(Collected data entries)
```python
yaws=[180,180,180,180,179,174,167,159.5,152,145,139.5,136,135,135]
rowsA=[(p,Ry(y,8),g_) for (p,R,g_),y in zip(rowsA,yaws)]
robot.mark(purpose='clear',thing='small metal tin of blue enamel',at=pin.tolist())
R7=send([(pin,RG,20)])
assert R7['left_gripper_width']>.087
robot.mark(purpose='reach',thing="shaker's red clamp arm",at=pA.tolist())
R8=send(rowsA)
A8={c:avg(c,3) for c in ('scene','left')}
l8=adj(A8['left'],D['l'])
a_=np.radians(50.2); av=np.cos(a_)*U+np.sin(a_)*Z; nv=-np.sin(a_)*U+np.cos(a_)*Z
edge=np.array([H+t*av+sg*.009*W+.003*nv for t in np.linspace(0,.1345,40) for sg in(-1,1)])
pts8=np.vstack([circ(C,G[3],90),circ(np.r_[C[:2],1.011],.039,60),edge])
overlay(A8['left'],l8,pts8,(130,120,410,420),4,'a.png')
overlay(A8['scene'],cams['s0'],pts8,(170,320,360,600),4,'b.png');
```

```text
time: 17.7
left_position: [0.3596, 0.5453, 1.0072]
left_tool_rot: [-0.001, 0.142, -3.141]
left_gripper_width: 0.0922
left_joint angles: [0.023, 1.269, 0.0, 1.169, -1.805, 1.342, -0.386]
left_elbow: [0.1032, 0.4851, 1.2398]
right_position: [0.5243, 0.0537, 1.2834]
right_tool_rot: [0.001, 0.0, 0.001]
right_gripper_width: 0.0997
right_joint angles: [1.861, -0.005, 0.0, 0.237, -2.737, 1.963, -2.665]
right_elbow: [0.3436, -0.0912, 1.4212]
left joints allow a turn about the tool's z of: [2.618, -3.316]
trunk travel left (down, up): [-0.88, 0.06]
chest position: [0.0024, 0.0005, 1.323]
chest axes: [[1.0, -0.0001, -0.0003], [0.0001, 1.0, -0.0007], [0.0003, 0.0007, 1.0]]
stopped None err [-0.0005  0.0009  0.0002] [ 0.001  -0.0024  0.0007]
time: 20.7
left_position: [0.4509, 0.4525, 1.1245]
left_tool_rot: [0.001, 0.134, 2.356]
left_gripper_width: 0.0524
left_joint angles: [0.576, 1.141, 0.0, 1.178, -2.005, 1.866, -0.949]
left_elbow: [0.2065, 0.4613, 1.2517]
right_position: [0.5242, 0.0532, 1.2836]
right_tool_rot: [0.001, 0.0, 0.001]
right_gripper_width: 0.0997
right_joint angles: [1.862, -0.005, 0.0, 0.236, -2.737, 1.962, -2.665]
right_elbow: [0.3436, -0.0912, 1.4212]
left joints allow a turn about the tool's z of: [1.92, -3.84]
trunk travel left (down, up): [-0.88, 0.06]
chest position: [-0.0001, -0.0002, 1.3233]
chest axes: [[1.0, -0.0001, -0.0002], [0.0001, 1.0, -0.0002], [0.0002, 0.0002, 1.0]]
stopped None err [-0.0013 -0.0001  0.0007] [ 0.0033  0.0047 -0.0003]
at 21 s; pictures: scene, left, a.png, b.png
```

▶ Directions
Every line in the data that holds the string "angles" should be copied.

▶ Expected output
left_joint angles: [0.023, 1.269, 0.0, 1.169, -1.805, 1.342, -0.386]
right_joint angles: [1.861, -0.005, 0.0, 0.237, -2.737, 1.963, -2.665]
left_joint angles: [0.576, 1.141, 0.0, 1.178, -2.005, 1.866, -0.949]
right_joint angles: [1.862, -0.005, 0.0, 0.236, -2.737, 1.962, -2.665]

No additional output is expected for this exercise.